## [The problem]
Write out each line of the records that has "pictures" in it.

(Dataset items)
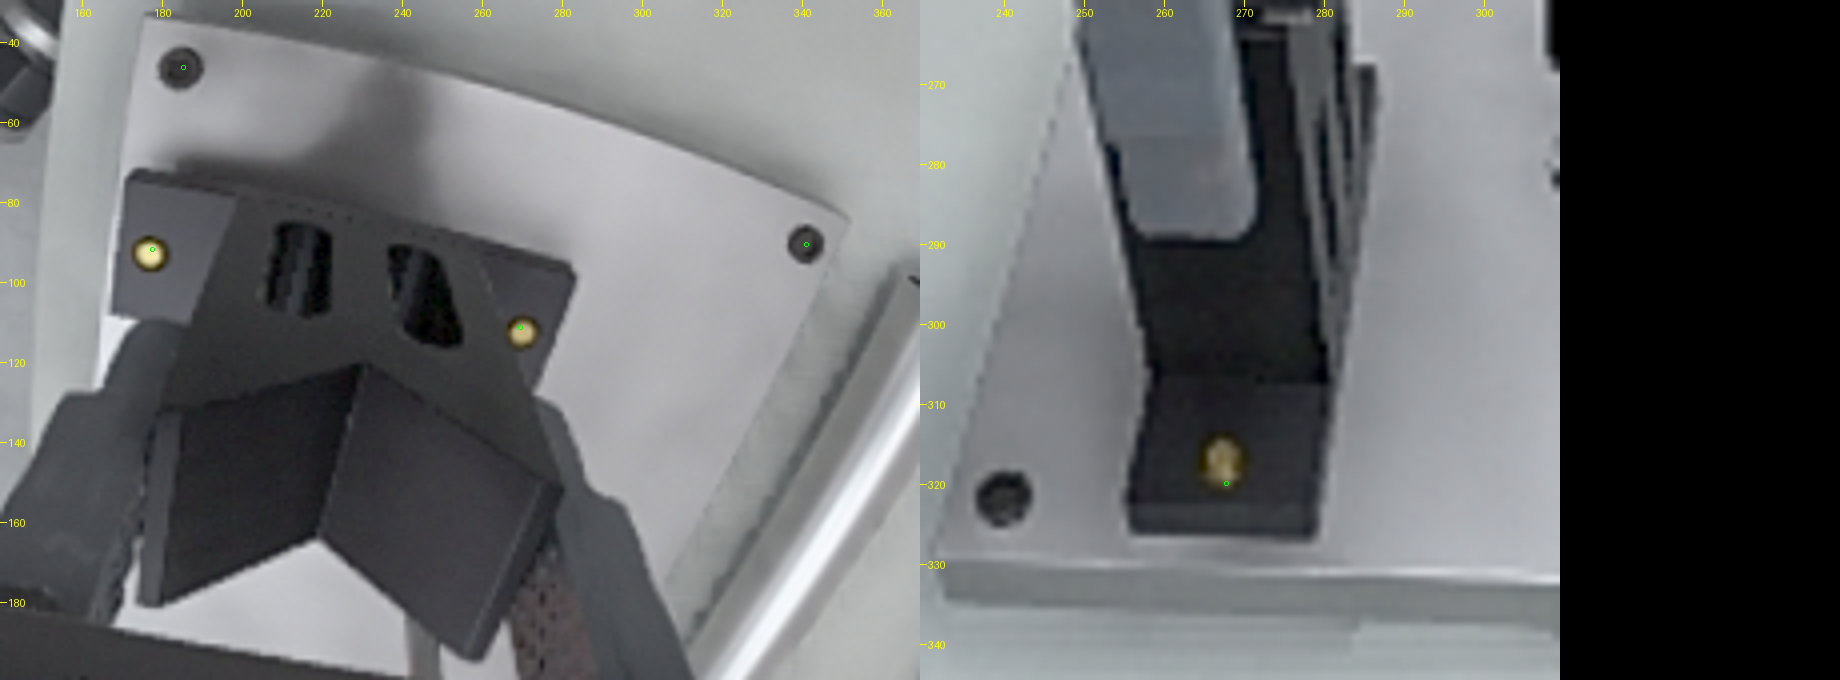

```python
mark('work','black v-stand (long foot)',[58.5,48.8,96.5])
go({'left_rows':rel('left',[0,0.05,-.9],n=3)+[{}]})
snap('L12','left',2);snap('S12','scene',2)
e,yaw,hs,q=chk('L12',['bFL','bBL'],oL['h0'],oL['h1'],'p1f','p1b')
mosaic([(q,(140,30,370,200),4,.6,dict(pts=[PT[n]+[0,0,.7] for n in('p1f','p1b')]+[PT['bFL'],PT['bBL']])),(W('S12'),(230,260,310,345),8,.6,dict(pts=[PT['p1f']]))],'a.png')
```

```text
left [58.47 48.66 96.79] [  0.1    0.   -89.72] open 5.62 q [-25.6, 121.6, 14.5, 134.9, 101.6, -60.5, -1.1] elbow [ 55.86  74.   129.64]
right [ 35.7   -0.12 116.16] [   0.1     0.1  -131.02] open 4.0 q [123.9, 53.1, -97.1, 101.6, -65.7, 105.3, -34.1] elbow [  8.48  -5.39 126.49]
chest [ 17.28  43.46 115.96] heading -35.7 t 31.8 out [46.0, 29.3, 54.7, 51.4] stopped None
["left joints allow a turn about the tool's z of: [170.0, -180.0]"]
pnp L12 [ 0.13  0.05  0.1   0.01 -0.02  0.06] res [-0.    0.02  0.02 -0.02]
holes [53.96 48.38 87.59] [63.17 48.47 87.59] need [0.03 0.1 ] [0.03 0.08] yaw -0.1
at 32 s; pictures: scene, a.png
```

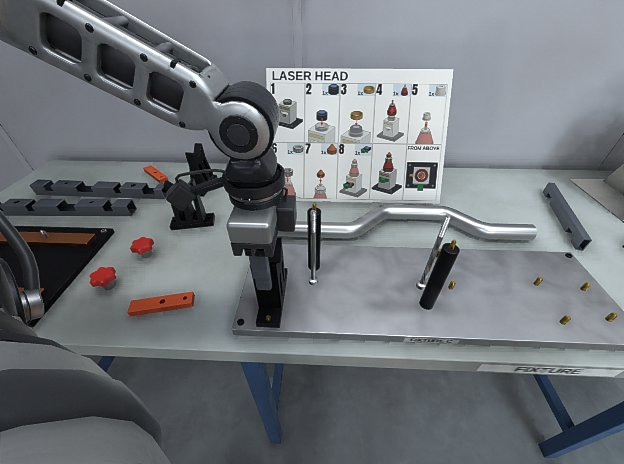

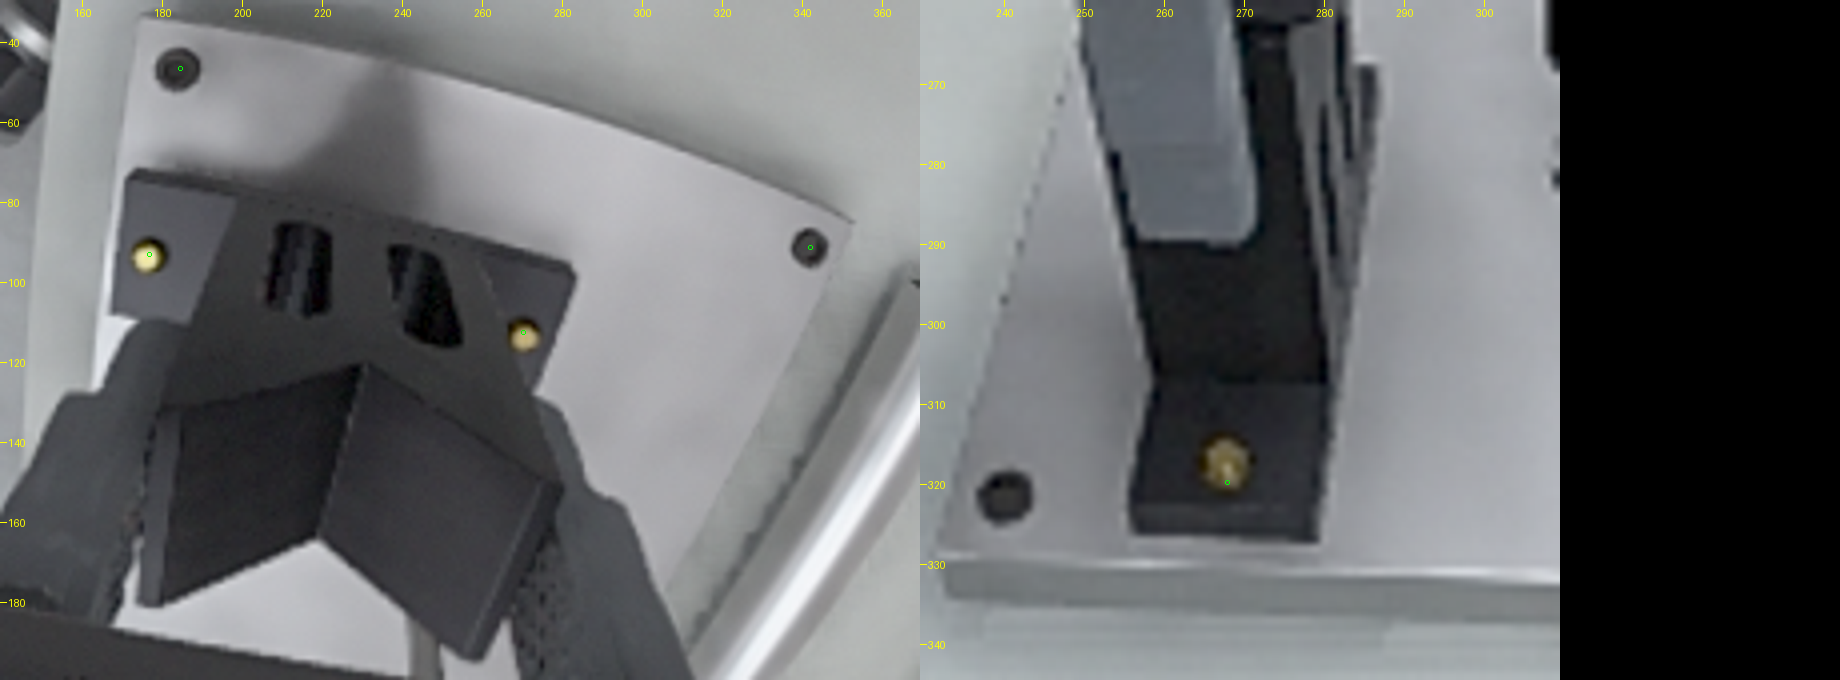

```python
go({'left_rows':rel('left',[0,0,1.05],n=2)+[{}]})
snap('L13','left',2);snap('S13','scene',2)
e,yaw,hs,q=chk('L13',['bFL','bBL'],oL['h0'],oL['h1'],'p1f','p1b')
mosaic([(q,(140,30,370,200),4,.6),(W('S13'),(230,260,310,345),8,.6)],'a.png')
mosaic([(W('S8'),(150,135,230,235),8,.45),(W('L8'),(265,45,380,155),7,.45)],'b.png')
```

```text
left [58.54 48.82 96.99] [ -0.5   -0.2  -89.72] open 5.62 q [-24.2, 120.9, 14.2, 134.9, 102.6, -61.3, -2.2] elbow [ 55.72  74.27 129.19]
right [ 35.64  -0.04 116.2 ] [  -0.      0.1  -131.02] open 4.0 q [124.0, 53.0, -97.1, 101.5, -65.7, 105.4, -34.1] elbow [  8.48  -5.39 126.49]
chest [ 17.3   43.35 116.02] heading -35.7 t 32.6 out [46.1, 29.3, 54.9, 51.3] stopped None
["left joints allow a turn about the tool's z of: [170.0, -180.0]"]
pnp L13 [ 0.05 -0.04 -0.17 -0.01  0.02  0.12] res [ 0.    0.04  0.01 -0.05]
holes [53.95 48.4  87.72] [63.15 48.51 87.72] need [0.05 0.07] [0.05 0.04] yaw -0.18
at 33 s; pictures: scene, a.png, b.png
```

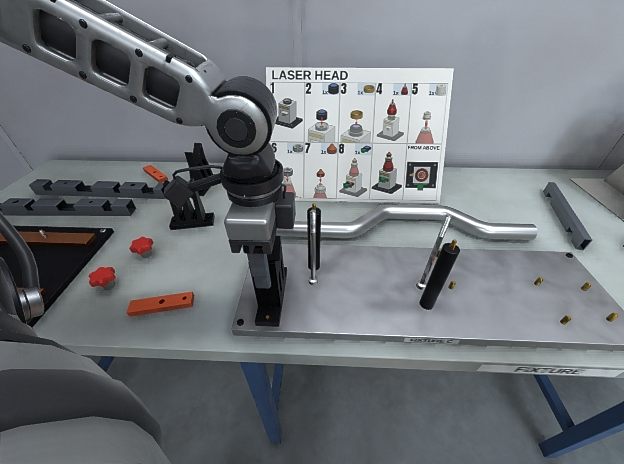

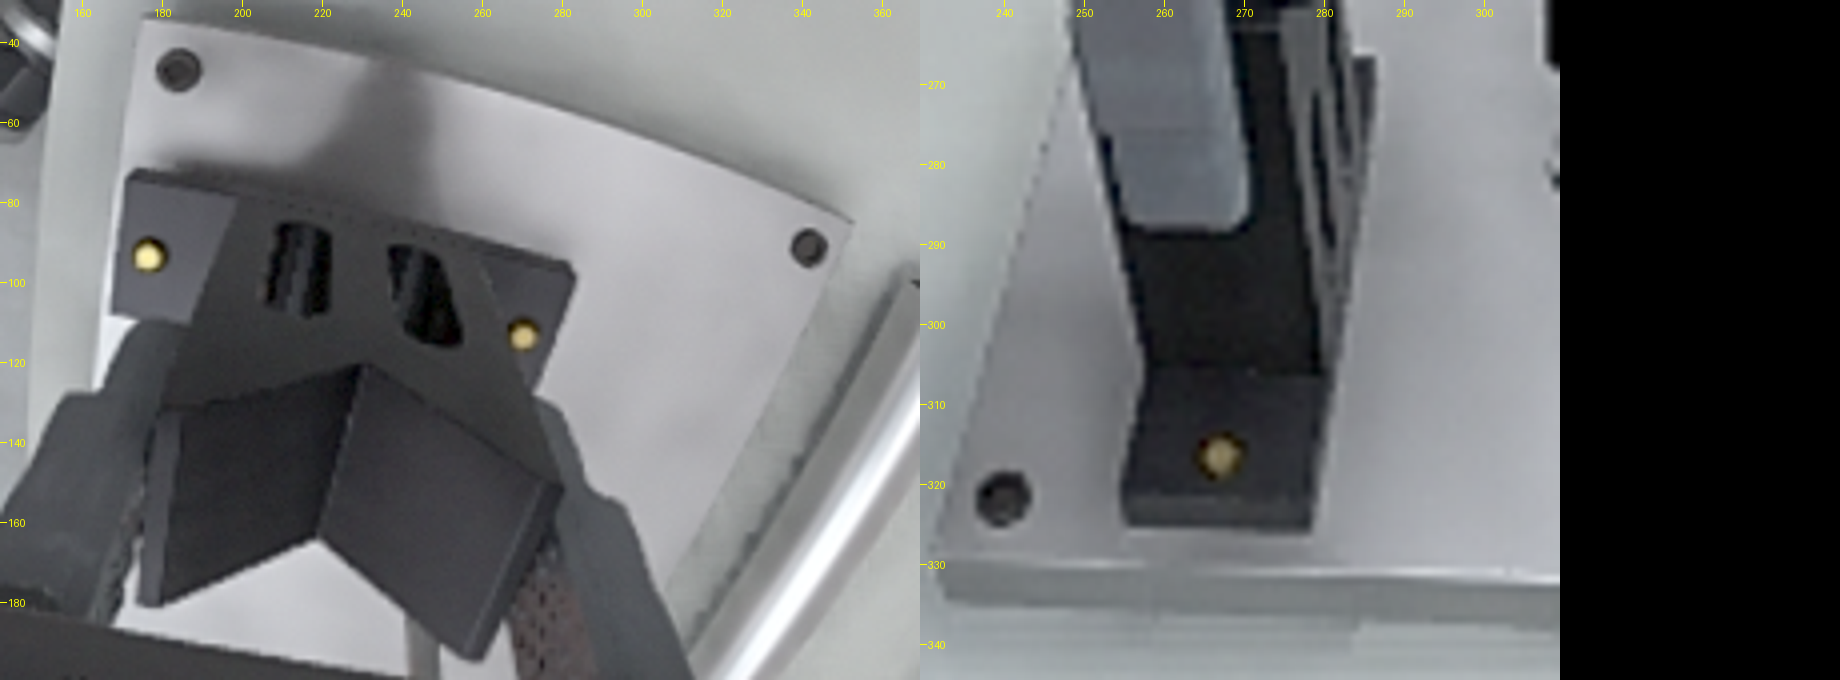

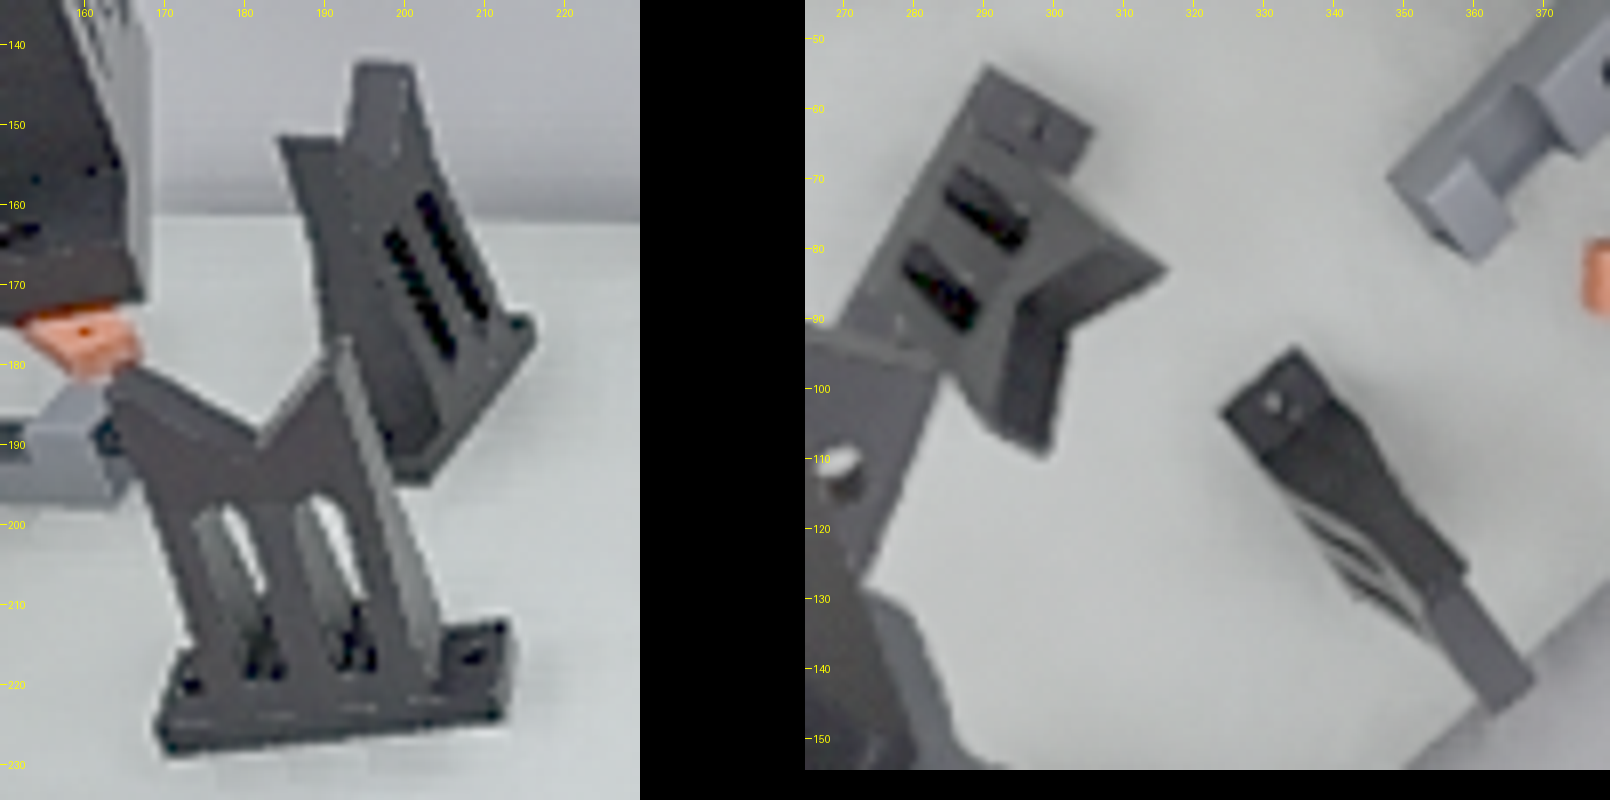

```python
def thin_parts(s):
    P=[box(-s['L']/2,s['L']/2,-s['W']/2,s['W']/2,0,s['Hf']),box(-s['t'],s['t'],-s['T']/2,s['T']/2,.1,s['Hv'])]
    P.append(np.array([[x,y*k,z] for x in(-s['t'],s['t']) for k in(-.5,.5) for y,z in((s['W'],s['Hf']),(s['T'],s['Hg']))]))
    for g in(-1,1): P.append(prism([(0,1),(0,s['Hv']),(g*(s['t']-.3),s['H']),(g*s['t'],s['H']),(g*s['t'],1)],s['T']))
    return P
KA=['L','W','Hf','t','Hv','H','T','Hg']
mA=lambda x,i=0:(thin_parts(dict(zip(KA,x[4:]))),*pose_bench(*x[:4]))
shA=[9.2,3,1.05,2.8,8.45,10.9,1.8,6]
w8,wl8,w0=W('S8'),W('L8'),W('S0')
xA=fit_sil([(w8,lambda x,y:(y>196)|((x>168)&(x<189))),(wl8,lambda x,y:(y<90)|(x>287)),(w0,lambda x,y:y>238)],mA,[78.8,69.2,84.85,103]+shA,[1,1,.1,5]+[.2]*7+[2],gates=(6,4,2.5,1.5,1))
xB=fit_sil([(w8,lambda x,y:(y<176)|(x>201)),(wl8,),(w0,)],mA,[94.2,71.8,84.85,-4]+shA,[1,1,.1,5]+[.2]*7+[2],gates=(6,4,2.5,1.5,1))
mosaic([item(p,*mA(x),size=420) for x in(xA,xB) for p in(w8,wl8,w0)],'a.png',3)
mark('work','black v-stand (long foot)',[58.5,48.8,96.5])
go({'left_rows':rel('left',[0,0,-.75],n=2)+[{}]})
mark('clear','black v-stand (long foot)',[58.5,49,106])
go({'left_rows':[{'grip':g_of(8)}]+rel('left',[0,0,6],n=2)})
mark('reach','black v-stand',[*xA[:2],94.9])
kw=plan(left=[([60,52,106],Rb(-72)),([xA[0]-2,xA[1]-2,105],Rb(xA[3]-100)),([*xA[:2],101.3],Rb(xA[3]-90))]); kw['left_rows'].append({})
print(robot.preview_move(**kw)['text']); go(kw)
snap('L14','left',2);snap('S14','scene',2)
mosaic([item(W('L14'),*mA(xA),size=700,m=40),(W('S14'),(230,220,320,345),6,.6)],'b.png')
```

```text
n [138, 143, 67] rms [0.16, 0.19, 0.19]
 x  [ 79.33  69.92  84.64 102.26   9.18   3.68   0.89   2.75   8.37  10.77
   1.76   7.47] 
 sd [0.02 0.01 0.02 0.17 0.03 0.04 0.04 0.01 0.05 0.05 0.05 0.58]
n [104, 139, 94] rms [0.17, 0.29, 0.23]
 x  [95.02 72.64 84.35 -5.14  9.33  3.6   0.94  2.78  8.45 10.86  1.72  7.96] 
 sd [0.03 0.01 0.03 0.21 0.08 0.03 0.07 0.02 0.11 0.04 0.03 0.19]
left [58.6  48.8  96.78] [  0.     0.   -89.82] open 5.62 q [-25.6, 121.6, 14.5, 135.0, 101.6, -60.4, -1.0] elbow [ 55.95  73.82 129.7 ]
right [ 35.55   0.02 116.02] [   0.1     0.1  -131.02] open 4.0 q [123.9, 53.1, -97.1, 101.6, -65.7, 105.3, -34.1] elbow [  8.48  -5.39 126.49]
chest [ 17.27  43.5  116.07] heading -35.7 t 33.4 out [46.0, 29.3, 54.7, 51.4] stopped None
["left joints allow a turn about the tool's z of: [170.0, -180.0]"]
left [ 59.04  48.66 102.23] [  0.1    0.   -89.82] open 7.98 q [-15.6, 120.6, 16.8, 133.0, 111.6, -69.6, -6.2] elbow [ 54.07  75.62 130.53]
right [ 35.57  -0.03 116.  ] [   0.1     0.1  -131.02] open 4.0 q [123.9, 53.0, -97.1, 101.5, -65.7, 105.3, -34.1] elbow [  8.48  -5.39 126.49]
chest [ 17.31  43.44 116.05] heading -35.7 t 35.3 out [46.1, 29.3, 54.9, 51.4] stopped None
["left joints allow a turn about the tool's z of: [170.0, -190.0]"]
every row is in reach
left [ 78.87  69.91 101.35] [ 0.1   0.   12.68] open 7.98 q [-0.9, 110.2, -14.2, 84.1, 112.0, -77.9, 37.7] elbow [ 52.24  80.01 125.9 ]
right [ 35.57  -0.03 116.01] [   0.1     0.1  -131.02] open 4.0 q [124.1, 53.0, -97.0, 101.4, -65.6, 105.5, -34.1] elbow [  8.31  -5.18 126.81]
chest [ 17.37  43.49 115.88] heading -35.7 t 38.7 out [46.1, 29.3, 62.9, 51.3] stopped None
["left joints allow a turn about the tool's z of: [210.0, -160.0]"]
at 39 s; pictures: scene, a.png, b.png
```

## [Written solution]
at 32 s; pictures: scene, a.png
at 33 s; pictures: scene, a.png, b.png
at 39 s; pictures: scene, a.png, b.png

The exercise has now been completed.